L’étude souligne notamment le nombre d’obstacles à l’accès au traitement de la dépendance aux opioïdes.
« Environ 60% des personnes décédées et qui étaient des ouvriers du bâtiment avaient un diagnostic de trouble lié à l’utilisation d’opioïdes », a déclaré Gomes.
« Il pourrait donc s’agir de personnes éligibles à un traitement avec accès à des médicaments comme la méthadone et la buprénorphine qui se sont avérés être une option de traitement vraiment utile pour les personnes souffrant d’un trouble lié à l’utilisation d’opioïdes. »
Cependant, seul un très faible pourcentage poursuivait un traitement pour son trouble opioïde avant son décès, selon l’étude.
Gomes a expliqué qu’il s’agit d’un problème qui survient lorsque l’emploi d’une personne entre en conflit avec le temps nécessaire pour suivre un traitement – ce qui explique également pourquoi le niveau d’opioïdes sur ordonnance impliqués dans ces décès était tellement plus faible chez les travailleurs de la construction que dans les autres populations.
« La méthadone, en particulier, est une substance pour laquelle vous devez vous rendre à la pharmacie tous les jours afin d’obtenir votre dose, pour la plupart », a-t-elle déclaré.
«Et cela peut être très difficile pour les personnes qui ont un emploi et en particulier les personnes qui pourraient être employées dans un emploi comme l’industrie de la construction… où elles pourraient travailler des heures irrégulières, leurs quarts de travail pourraient changer et devoir être au même pharmacie à la même heure chaque jour peut être un obstacle incroyable à la poursuite du traitement.
DANGERS DE L’UTILISATION D’OPIOÏDES SEULS
Gomes a déclaré que l’une des parties les plus décourageantes de l’étude était la découverte que bien que la grande majorité de ces décès se produisaient dans les maisons des gens, « il était assez rare qu’il y ait quelqu’un qui aurait pu intervenir ».
Dans les rares cas où quelqu’un d’autre était présent, la moitié du temps, la naloxone n’était pas administrée.
Une chose que nous pouvons faire pour changer cette tendance, a déclaré Gomes, est d’accroître la sensibilisation et l’éducation autour de l’utilisation des opioïdes en connectant les gens de l’industrie de la construction à plus de ressources. Cependant, comme le fait de parler ouvertement de la consommation de substances en milieu de travail peut nuire à la sécurité d’emploi, il peut être difficile de trouver des moyens d’atteindre certains groupes sans menacer leur emploi.
Pour aider à arrêter les décès liés aux opioïdes, Gomes a déclaré qu’il était important de s’assurer que les gens sachent comment utiliser la naloxone, qui peut aider à inverser les effets de la toxicité des opioïdes et à sauver des vies.
Beaucoup de gens ne savent pas que les trousses Nalozone sont gratuites en Ontario, a-t-elle ajouté.
« Ils peuvent se rendre dans presque toutes les pharmacies de l’Ontario et obtenir une trousse de naloxone gratuite. Ils n’ont pas à montrer d’identification et ils peuvent avoir ce kit à la maison », a-t-elle déclaré, expliquant que la pharmacie apprendra aux personnes qui demandent un kit comment l’administrer.
« Cela peut être une étape très simple pour aider à inverser ces surdoses, tout en s’assurant que les gens comprennent qu’il est vraiment préférable pour eux de consommer de la drogue lorsqu’il y a quelqu’un autour qui peut leur fournir de l’aide. »
En dehors de la sensibilisation, Gomes a déclaré que la prochaine étape consiste à parler à ces utilisateurs d’opioïdes dans l’industrie de la construction pour avoir une meilleure idée de ce dont ils ont besoin.

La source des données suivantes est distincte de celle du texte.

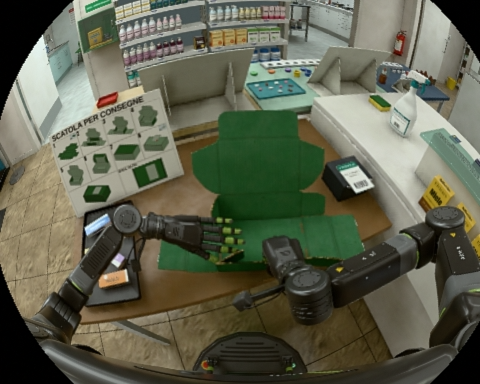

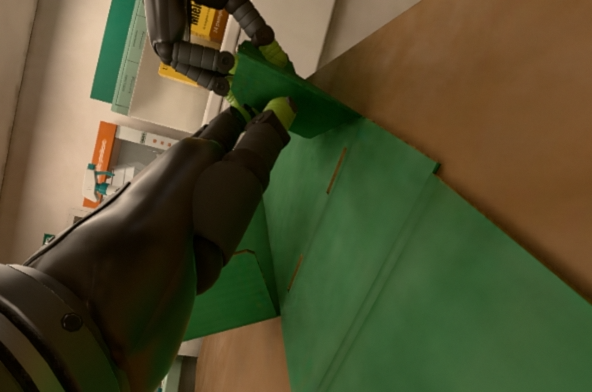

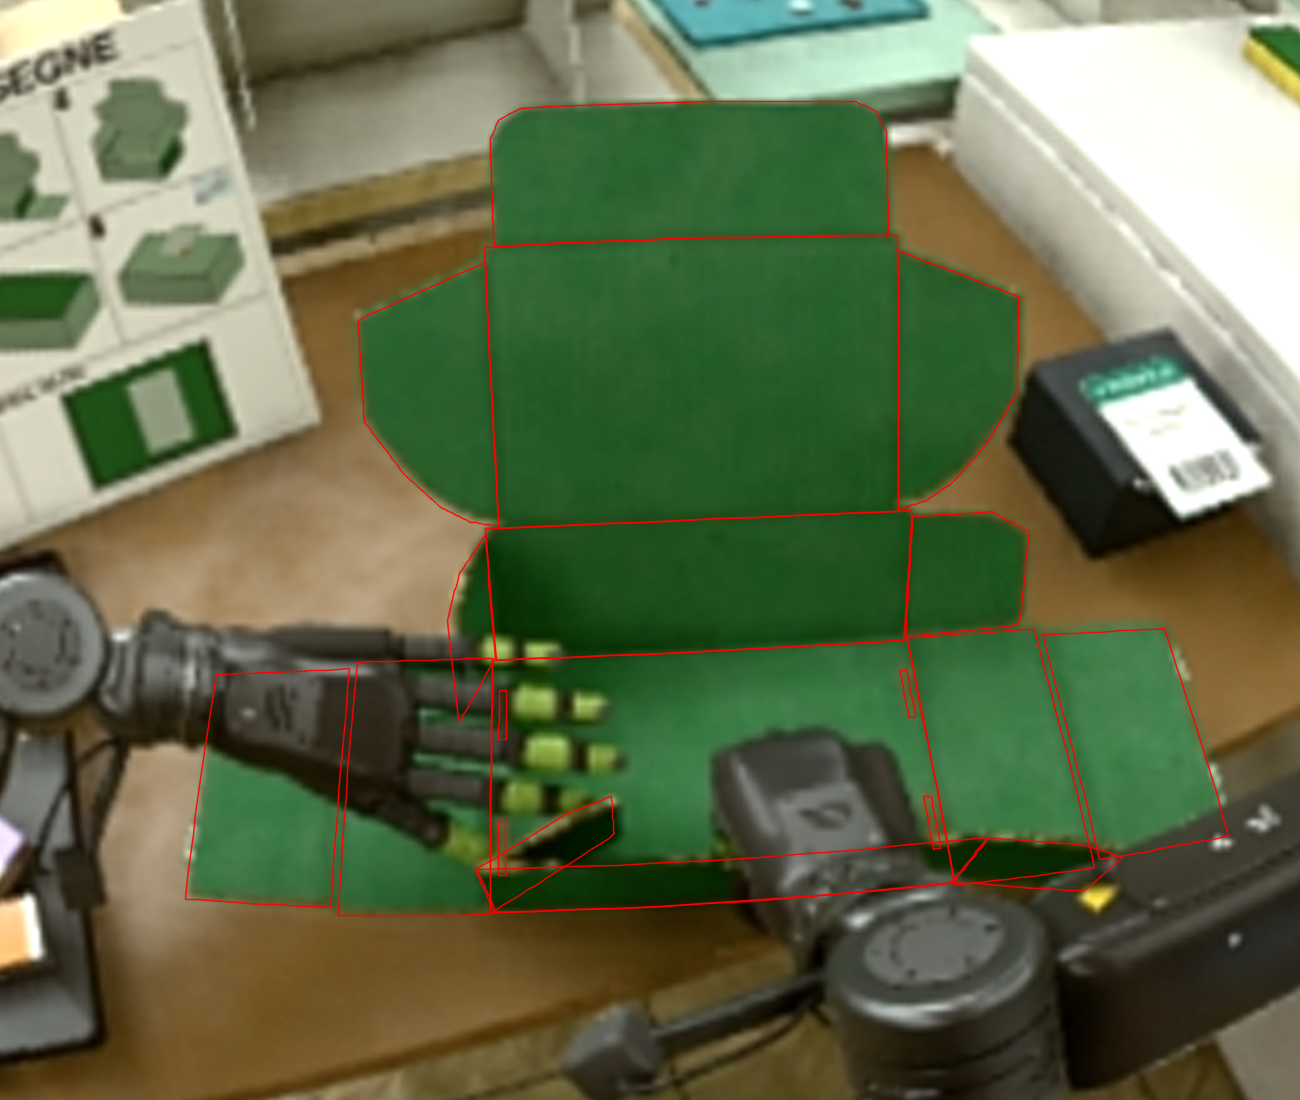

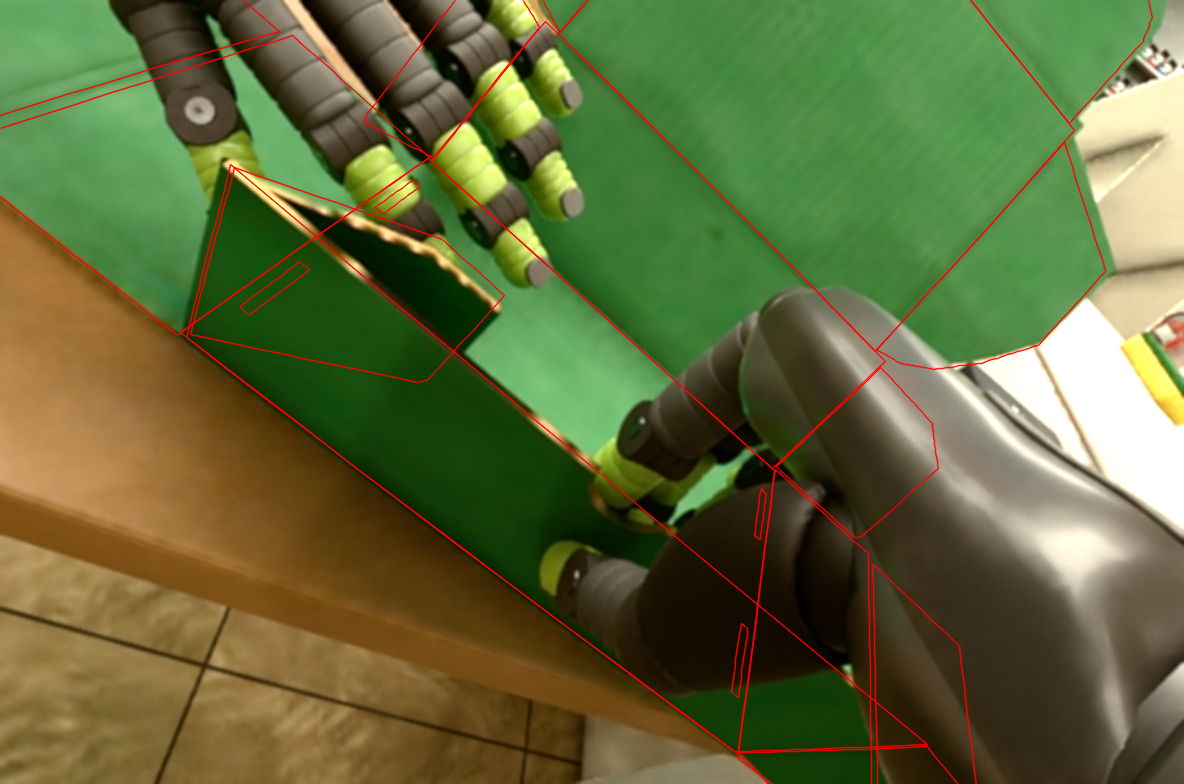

« Je pense qu’une prochaine étape importante serait de faire en sorte que les décideurs s’engagent étroitement avec le secteur de la construction en particulier, et pas seulement les employeurs, mais les personnes qui travaillent dans le secteur. […to] aider à ouvrir la porte à une compréhension des bons changements de politique qui pourraient être mis en place », a-t-elle déclaré.